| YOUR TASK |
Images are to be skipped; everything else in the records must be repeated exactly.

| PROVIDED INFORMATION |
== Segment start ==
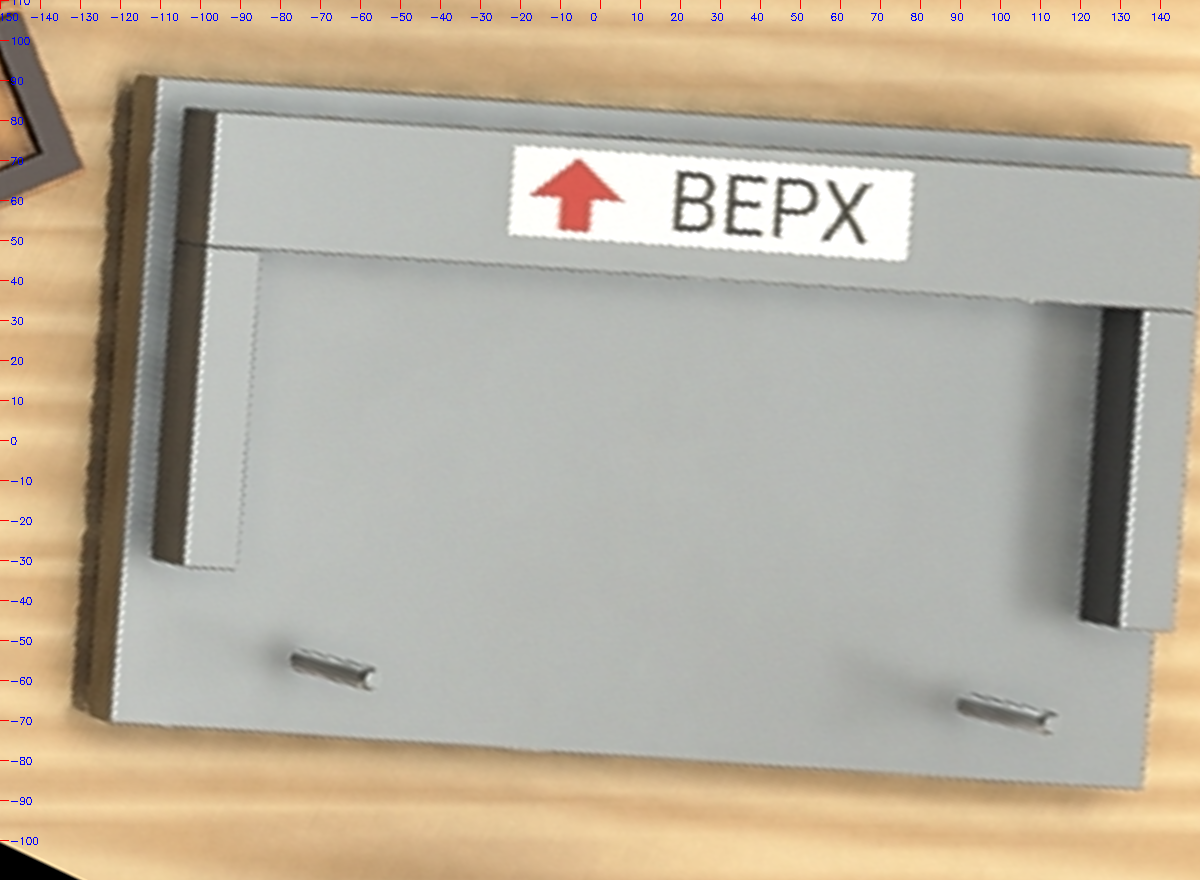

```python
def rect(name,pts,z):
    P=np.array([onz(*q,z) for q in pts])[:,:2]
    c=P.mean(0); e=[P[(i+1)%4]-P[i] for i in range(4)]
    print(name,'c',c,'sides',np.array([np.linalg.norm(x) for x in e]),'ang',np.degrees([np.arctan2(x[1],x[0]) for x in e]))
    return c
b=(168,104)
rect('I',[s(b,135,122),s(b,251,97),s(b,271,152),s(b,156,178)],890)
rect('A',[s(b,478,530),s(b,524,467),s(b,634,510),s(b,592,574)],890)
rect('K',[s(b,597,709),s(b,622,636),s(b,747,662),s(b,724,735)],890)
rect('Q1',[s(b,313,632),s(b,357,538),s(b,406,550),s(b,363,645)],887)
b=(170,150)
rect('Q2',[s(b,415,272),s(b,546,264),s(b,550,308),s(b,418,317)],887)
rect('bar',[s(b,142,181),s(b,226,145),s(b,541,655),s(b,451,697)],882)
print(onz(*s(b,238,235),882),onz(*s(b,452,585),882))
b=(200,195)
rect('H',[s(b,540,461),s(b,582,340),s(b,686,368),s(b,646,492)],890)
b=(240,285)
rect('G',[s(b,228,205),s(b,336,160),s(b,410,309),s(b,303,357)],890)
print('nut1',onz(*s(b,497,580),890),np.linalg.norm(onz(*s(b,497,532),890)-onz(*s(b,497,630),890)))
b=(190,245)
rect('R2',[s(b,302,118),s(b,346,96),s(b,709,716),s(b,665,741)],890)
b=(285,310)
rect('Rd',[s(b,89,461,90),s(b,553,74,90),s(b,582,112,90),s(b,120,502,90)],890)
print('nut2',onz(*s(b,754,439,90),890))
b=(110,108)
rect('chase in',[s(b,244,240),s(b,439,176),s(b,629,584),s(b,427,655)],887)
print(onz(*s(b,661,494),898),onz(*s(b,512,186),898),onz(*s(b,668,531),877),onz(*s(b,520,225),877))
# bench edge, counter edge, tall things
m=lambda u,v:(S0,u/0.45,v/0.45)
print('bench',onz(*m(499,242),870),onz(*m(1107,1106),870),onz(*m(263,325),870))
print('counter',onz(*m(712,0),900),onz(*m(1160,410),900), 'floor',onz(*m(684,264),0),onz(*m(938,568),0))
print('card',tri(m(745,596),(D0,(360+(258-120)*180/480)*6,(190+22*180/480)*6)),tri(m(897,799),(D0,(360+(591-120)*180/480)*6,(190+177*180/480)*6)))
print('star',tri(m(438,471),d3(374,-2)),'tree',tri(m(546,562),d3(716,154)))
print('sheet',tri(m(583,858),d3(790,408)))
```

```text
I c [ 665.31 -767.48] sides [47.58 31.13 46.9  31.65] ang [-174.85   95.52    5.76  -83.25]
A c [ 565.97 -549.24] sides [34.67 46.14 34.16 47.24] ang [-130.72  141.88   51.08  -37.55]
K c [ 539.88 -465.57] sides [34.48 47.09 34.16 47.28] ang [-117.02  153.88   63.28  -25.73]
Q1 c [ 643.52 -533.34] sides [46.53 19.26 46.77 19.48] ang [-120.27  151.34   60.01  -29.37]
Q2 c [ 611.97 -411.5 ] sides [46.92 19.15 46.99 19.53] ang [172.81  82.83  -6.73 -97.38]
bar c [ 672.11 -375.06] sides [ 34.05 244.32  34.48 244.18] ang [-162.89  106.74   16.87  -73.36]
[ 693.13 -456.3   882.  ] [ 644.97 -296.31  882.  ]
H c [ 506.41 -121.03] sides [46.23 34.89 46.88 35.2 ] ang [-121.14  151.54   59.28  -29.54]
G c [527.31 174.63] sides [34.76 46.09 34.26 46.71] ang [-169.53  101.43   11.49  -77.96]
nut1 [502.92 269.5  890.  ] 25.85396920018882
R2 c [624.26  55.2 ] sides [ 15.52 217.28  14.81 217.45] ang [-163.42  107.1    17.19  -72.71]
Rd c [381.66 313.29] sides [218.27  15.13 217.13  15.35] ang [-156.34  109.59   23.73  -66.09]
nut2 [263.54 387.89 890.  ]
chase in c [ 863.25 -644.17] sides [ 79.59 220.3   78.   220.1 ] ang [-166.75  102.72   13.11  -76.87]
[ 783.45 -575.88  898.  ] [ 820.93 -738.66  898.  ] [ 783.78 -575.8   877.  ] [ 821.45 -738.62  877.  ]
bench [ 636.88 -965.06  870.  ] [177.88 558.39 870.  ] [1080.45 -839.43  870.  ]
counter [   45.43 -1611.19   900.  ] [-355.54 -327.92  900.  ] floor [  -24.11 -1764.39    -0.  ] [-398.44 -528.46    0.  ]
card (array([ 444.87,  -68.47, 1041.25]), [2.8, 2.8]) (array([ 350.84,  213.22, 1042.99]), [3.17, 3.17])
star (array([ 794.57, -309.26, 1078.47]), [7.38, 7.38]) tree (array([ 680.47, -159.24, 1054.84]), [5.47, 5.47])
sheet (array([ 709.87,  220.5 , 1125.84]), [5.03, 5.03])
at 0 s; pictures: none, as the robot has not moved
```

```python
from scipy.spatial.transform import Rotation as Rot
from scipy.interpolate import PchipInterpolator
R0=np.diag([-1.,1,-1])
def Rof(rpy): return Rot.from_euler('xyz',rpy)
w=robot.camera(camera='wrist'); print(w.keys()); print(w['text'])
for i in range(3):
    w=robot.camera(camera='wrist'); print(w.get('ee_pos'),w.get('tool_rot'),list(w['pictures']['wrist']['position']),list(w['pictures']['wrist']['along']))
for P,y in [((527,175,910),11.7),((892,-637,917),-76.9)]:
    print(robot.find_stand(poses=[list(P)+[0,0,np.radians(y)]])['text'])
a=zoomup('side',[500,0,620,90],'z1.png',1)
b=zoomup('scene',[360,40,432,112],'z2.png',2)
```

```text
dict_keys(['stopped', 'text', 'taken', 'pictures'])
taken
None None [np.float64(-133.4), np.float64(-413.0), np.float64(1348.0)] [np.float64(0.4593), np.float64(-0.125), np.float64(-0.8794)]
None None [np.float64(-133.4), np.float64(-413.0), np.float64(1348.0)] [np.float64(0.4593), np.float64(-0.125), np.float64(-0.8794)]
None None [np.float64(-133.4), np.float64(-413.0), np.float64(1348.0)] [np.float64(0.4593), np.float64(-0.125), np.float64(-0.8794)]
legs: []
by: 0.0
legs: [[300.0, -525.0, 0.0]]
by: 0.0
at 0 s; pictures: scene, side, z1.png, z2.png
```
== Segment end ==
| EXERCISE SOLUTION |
```python
def rect(name,pts,z):
    P=np.array([onz(*q,z) for q in pts])[:,:2]
    c=P.mean(0); e=[P[(i+1)%4]-P[i] for i in range(4)]
    print(name,'c',c,'sides',np.array([np.linalg.norm(x) for x in e]),'ang',np.degrees([np.arctan2(x[1],x[0]) for x in e]))
    return c
b=(168,104)
rect('I',[s(b,135,122),s(b,251,97),s(b,271,152),s(b,156,178)],890)
rect('A',[s(b,478,530),s(b,524,467),s(b,634,510),s(b,592,574)],890)
rect('K',[s(b,597,709),s(b,622,636),s(b,747,662),s(b,724,735)],890)
rect('Q1',[s(b,313,632),s(b,357,538),s(b,406,550),s(b,363,645)],887)
b=(170,150)
rect('Q2',[s(b,415,272),s(b,546,264),s(b,550,308),s(b,418,317)],887)
rect('bar',[s(b,142,181),s(b,226,145),s(b,541,655),s(b,451,697)],882)
print(onz(*s(b,238,235),882),onz(*s(b,452,585),882))
b=(200,195)
rect('H',[s(b,540,461),s(b,582,340),s(b,686,368),s(b,646,492)],890)
b=(240,285)
rect('G',[s(b,228,205),s(b,336,160),s(b,410,309),s(b,303,357)],890)
print('nut1',onz(*s(b,497,580),890),np.linalg.norm(onz(*s(b,497,532),890)-onz(*s(b,497,630),890)))
b=(190,245)
rect('R2',[s(b,302,118),s(b,346,96),s(b,709,716),s(b,665,741)],890)
b=(285,310)
rect('Rd',[s(b,89,461,90),s(b,553,74,90),s(b,582,112,90),s(b,120,502,90)],890)
print('nut2',onz(*s(b,754,439,90),890))
b=(110,108)
rect('chase in',[s(b,244,240),s(b,439,176),s(b,629,584),s(b,427,655)],887)
print(onz(*s(b,661,494),898),onz(*s(b,512,186),898),onz(*s(b,668,531),877),onz(*s(b,520,225),877))
# bench edge, counter edge, tall things
m=lambda u,v:(S0,u/0.45,v/0.45)
print('bench',onz(*m(499,242),870),onz(*m(1107,1106),870),onz(*m(263,325),870))
print('counter',onz(*m(712,0),900),onz(*m(1160,410),900), 'floor',onz(*m(684,264),0),onz(*m(938,568),0))
print('card',tri(m(745,596),(D0,(360+(258-120)*180/480)*6,(190+22*180/480)*6)),tri(m(897,799),(D0,(360+(591-120)*180/480)*6,(190+177*180/480)*6)))
print('star',tri(m(438,471),d3(374,-2)),'tree',tri(m(546,562),d3(716,154)))
print('sheet',tri(m(583,858),d3(790,408)))
```

```text
I c [ 665.31 -767.48] sides [47.58 31.13 46.9  31.65] ang [-174.85   95.52    5.76  -83.25]
A c [ 565.97 -549.24] sides [34.67 46.14 34.16 47.24] ang [-130.72  141.88   51.08  -37.55]
K c [ 539.88 -465.57] sides [34.48 47.09 34.16 47.28] ang [-117.02  153.88   63.28  -25.73]
Q1 c [ 643.52 -533.34] sides [46.53 19.26 46.77 19.48] ang [-120.27  151.34   60.01  -29.37]
Q2 c [ 611.97 -411.5 ] sides [46.92 19.15 46.99 19.53] ang [172.81  82.83  -6.73 -97.38]
bar c [ 672.11 -375.06] sides [ 34.05 244.32  34.48 244.18] ang [-162.89  106.74   16.87  -73.36]
[ 693.13 -456.3   882.  ] [ 644.97 -296.31  882.  ]
H c [ 506.41 -121.03] sides [46.23 34.89 46.88 35.2 ] ang [-121.14  151.54   59.28  -29.54]
G c [527.31 174.63] sides [34.76 46.09 34.26 46.71] ang [-169.53  101.43   11.49  -77.96]
nut1 [502.92 269.5  890.  ] 25.85396920018882
R2 c [624.26  55.2 ] sides [ 15.52 217.28  14.81 217.45] ang [-163.42  107.1    17.19  -72.71]
Rd c [381.66 313.29] sides [218.27  15.13 217.13  15.35] ang [-156.34  109.59   23.73  -66.09]
nut2 [263.54 387.89 890.  ]
chase in c [ 863.25 -644.17] sides [ 79.59 220.3   78.   220.1 ] ang [-166.75  102.72   13.11  -76.87]
[ 783.45 -575.88  898.  ] [ 820.93 -738.66  898.  ] [ 783.78 -575.8   877.  ] [ 821.45 -738.62  877.  ]
bench [ 636.88 -965.06  870.  ] [177.88 558.39 870.  ] [1080.45 -839.43  870.  ]
counter [   45.43 -1611.19   900.  ] [-355.54 -327.92  900.  ] floor [  -24.11 -1764.39    -0.  ] [-398.44 -528.46    0.  ]
card (array([ 444.87,  -68.47, 1041.25]), [2.8, 2.8]) (array([ 350.84,  213.22, 1042.99]), [3.17, 3.17])
star (array([ 794.57, -309.26, 1078.47]), [7.38, 7.38]) tree (array([ 680.47, -159.24, 1054.84]), [5.47, 5.47])
sheet (array([ 709.87,  220.5 , 1125.84]), [5.03, 5.03])
at 0 s; pictures: none, as the robot has not moved
```

```python
from scipy.spatial.transform import Rotation as Rot
from scipy.interpolate import PchipInterpolator
R0=np.diag([-1.,1,-1])
def Rof(rpy): return Rot.from_euler('xyz',rpy)
w=robot.camera(camera='wrist'); print(w.keys()); print(w['text'])
for i in range(3):
    w=robot.camera(camera='wrist'); print(w.get('ee_pos'),w.get('tool_rot'),list(w['pictures']['wrist']['position']),list(w['pictures']['wrist']['along']))
for P,y in [((527,175,910),11.7),((892,-637,917),-76.9)]:
    print(robot.find_stand(poses=[list(P)+[0,0,np.radians(y)]])['text'])
a=zoomup('side',[500,0,620,90],'z1.png',1)
b=zoomup('scene',[360,40,432,112],'z2.png',2)
```

```text
dict_keys(['stopped', 'text', 'taken', 'pictures'])
taken
None None [np.float64(-133.4), np.float64(-413.0), np.float64(1348.0)] [np.float64(0.4593), np.float64(-0.125), np.float64(-0.8794)]
None None [np.float64(-133.4), np.float64(-413.0), np.float64(1348.0)] [np.float64(0.4593), np.float64(-0.125), np.float64(-0.8794)]
None None [np.float64(-133.4), np.float64(-413.0), np.float64(1348.0)] [np.float64(0.4593), np.float64(-0.125), np.float64(-0.8794)]
legs: []
by: 0.0
legs: [[300.0, -525.0, 0.0]]
by: 0.0
at 0 s; pictures: scene, side, z1.png, z2.png
```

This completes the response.